Ucraina. La controffensiva di Kiev accende il dissenso in Russia

Kiev propone un surrogato dell’adesione alla Nato. Medvedev, ‘Preludio alla terza guerra mondiale’.

di Guido Keller

L’esercito ucraino continua nella controffensiva che sta vedendo i russi indietreggiare sempre più verso il Donbass, e la viceministra alla Difesa Hanna Malyar ha reso noto attraverso la Unian che nella regione di Kharkiv è stato ripreso il controllo di 3.800 km quadrati di territorio, ovvero 300 centri abitati per un totale di 150mila abitanti.
L’operazione in corso ormai da una settimana sarebbe stata concordata con il Pentagono, e come ha riferito lo stesso presidente ucraino Volodymyr Zelensky, è stata possibile grazie agli armamenti procurati dall’occidente.
Il successo dell’offensiva ha spinto Kiev ad alzare la posta del cessate-il-fuoco: il capo dello staff presidenziale, Andriy Yermak, ha presentato un “Trattato sulla sicurezza di Kiev” elaborato con l’ex segretario generale della Nato Anders Fogh Rasmussen (ma si dice anche con Washington) che di fatto aggirerebbe l’adesione alla Nato dell’Ucraina, stabilita al vertice di Bucarest nel 2008 ed affossata nei primi mesi di conflitto.

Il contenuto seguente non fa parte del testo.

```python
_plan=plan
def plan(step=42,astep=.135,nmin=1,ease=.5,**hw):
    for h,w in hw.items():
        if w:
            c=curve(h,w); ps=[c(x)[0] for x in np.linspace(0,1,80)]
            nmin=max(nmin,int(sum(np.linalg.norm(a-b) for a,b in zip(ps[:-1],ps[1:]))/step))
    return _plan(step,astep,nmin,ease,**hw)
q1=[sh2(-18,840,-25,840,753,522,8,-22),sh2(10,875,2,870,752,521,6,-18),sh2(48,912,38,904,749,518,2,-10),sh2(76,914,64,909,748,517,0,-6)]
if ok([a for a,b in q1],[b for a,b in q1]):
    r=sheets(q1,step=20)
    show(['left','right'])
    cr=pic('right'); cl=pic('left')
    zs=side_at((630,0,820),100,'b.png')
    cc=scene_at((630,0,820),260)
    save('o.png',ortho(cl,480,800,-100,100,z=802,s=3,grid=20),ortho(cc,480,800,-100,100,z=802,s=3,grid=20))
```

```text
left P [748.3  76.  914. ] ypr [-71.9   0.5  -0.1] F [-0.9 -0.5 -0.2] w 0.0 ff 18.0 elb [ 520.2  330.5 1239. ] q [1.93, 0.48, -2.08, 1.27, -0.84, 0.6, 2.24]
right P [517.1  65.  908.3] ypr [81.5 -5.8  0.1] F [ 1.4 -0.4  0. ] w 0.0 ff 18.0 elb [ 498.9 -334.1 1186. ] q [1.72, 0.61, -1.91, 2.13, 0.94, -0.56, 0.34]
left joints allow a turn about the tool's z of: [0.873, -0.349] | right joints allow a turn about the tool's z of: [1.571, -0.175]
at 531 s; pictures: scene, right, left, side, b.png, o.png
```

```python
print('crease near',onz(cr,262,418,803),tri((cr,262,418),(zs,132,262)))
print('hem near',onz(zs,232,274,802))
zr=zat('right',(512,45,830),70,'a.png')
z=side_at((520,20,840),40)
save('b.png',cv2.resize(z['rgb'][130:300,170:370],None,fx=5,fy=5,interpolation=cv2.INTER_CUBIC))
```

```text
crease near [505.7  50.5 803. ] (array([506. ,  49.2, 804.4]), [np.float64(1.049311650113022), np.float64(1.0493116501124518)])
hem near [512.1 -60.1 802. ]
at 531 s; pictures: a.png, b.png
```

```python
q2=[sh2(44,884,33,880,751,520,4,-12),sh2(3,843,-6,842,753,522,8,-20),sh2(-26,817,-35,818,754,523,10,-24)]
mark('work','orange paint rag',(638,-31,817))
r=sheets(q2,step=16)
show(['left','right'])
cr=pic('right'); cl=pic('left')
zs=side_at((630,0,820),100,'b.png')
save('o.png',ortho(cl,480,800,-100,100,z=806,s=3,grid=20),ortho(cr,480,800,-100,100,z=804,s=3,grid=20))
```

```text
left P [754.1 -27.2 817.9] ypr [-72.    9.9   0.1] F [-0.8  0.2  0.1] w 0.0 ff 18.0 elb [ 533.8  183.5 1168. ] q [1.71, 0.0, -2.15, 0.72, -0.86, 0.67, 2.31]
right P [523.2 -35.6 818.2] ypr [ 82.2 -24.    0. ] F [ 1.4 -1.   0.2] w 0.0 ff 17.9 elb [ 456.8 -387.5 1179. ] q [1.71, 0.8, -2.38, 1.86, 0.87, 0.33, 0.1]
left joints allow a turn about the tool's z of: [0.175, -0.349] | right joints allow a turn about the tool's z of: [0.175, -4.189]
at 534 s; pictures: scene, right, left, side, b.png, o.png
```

Esso prevede una serie di paesi garanti della sicurezza ucraina, nella fattispecie l’Italia, gli Usa, il Regno Unito, il Canada, l’Australia, la Polonia, la Turchia, la Germania, la Francia e non specificati “paesi baltici e dell’’Europa centrale”. La proposta di trattato include “misure preventive di natura militare, infrastrutturale, finanziaria, informatica, tecnica e di intelligence” da attuare in caso di aggressione, nonché sanzioni verso chi aggredisce; vi sono anche forniture di armamenti difensivi come missili per il contrasto alla minaccia aerea, ma anche “un impegno pluridecennale di investimenti nell’industria bellica, nonché esercitazioni con la Nato e l’Unione Europea.
Da Mosca è intervenuto via Telegram il vicepresidente del Consiglio di Sicurezza Dmitry Medvedev, che ha definito la bozza di trattato un “preludio alla terza guerra mondiale”, e per quanto Yermak avesse precisato che “non sostituisce l’adesione alla Nato”, l’ex presidente russo ha osservato che “è come applicare l’articolo 5 dell’Alleanza Atlantica”, il quale prevede l’intervento dei vari paesi membri in caso di aggressione. “Certo è – ha continuato Medvedev – che se questi imbecilli continueranno a rifornire di armi sempre più pericolose gli ucraini, prima o poi la campagna militare passerà a un altro livello”.
Sul campo è probabile che i russi stiano preparando la resistenza nel Donbass, dove ci sono le due repubbliche, Lugansk e Donetsk, che la Russia riconosce come indipendenti, anche perché Vladimir Putin difficilmente potrebbe accettare l’idea della sconfitta e perdere il controllo di territori a maggioranza russofona. Che la situazione per i russi sia difficile è fuori di dubbio, e già i militari starebbero facendo rientrare le proprie famiglie dalla Crimea, ma il colpo di scena oggi è stato la richiesta di dimissioni di Putin arrivata da 18 deputati russi delle circoscrizioni di San Pietroburgo e di Mosca. Si tratta di poca cosa, se si pensa che alla Duma siedono 350 deputati, ma è il segnale della crescita del dissenso interno che ora le autorità russe non riescono più a censurare.
Una situazione imbarazzante per il Cremlino, tanto che il portavoce di Putin, Dmitri Peskov, è intervenuto quasi minacciando gli oppositori: “Fino a che le critiche sono nei limiti di legge fanno parte del pluralismo – ha affermato -, ma il confine è sottile, bisogna stare attenti”. Per Peskov “è normale che vi sia chi reagisce in modo emotivo, ma i russi sono con Putin”.
Intanto anche oggi vi è stato un “incidente”, dopo quello che ha portato alla morte del presidente di Lukoil Ravil Maganov il 1 settembre: a rimetterci la pelle è stato il 39enne Ivan Pechorin, direttore generale della Far East and Arctic Development Corporation, considerato vicino a Putin. Il corpo dell’uomo è stato rinvenuto sull’isola di Russky, nel Mar del Giappone, probabilmente caduto da uno yacht ubriaco.
La controffensiva ucraina (e l’appoggio sempre più forte dell’occidente) saranno al centro dell’incontro di Putin con il collega cinese Xi Jinping, previsto a Samarcanda per giovedì.